XXIII
Есть запахи, заключающие в себе целый мир. Они пробуждают память, ведут по запутанным лабиринтам воспоминаний, возвращают к той самой карте полушарий, что питала воображение, когда казалось, что приключения — это кругосветное плавание и прибытие судов с заморскими товарами. Запах какао и жареных кофейных зерен, дерева и листьев табака, что сушатся на плантациях в длинных сараях: библиотека была пропитана этим смутно-колониальным ароматом, который я уловила в день знакомства с профессором Росси, не сумев тогда определить. Профессор бережно доставал из жестянки с надписью «Cornell & Diehl» тончайшие темно-золотистые волокна и набивал ими трубку. Я полной грудью вдохнула дым и сквозь пахучее облачко увидела давнее: забытая всеми девочка сидит, разложив на столе карту, в каменном доме в самом центре Сантьяго.
Через запахи, затрагивающие подсознание, мы знакомимся с людьми и подпадаем под их очарование, и неудивительно поэтому, что можно сходить с ума от аромата, от того, как собеседник подносит моряцкую трубку ко рту, а потом вытягивает руку и смотрит в освещенный белыми фонариками сад, от худого запястья, выглядывающего из-под рукава свитера, от любви, смыкающей нам уста, прежде чем они осмелятся произнести «ты». Как можно, спрашивала я себя, говорить «ты» тому, в кого влюблена, если всегда называла его на «вы», если он вдвое старше тебя, если он твой научный руководитель и к тому же друг твоего отца? Невозможно. Непредставимо. Есть расстояния, которых не сократить.

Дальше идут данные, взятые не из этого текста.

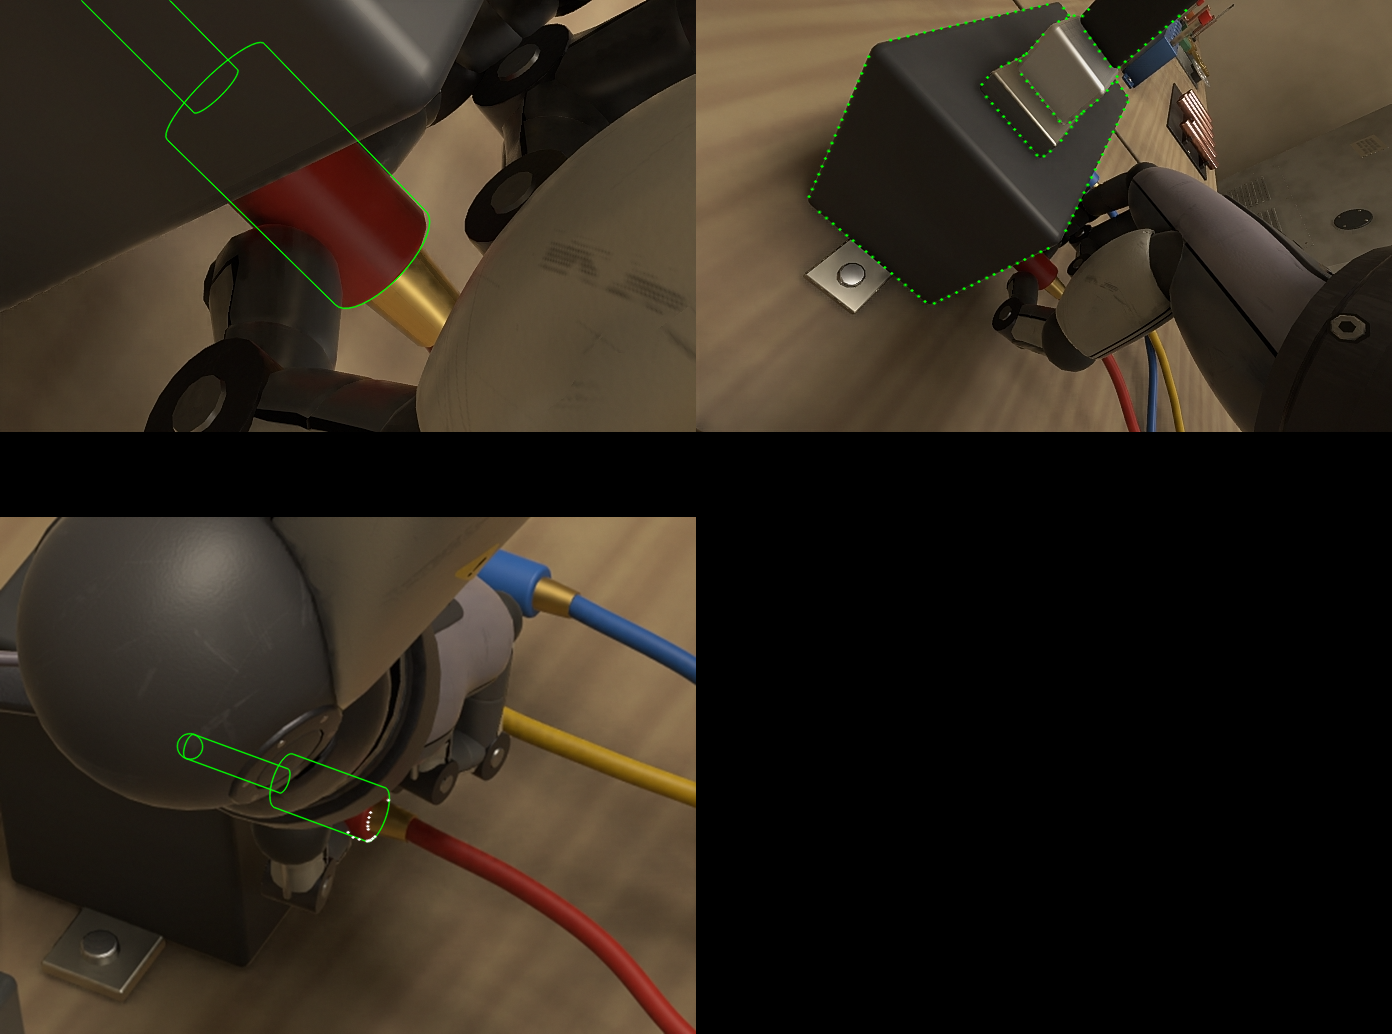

С верхней полки стеллажа из динамиков, подкрученных до минимума, доносился далекий голос Мелины Меркури. Я никогда не слышала этой песни, и, хотя исполнялась она по-гречески, в ней звучало что-то французское и итальянское — грустная мелодия, вроде дождя над морем. Я сидела на ковре, подложив подушку с восточными узорами, и притопывала в такт мелодии. На ногах у меня были короткие хлопчатобумажные носки в разноцветную полоску, спортивные туфли аккуратно стояли под рабочим столом. Старая детская привычка: я чувствовала себя уютно только без обуви, но сейчас сомневалась, прилично ли сидеть вот так, необутой.
Профессор налил мне еще чаю, спокойно рассказывая что-то о жестокости политических нравов во Флоренции XV века, в тот момент чуждой мне, как верхний палеолит. Похоже, события последних двух дней вылетели у него из головы. Во всяком случае, он нисколько не напоминал человека, только что выписанного из больницы, чей дом к тому же недавно ограбили. Если с кем-то случится такое, он не станет как ни в чем не бывало курить трубку и рассуждать о чести семьи Медичи. Одно из двух, решила я: или профессор сошел с ума, или его в самом деле мало волнует происходящее. Будь Росси человеком другого склада, я бы подумала, что он бравирует, но, зная его, я даже не осмеливалась предположить такое. И стала просто внимать.
— Когда жажда мести влияет на политику, все ограничения исчезают. Позволена любая жестокость, — заключил он.
Моя папка со старательно выправленным куском диссертации лежала на столе возле банки с вирджинским табаком. На нее упали несколько золотистых волоконец, и профессор смахнул их рукой, а затем развязал тесемки, достал мою работу и провел по краю стопки большим пальцем, словно хотел сосчитать листы.
— Вижу, ты серьезно поработала. И надеюсь, плодотворно.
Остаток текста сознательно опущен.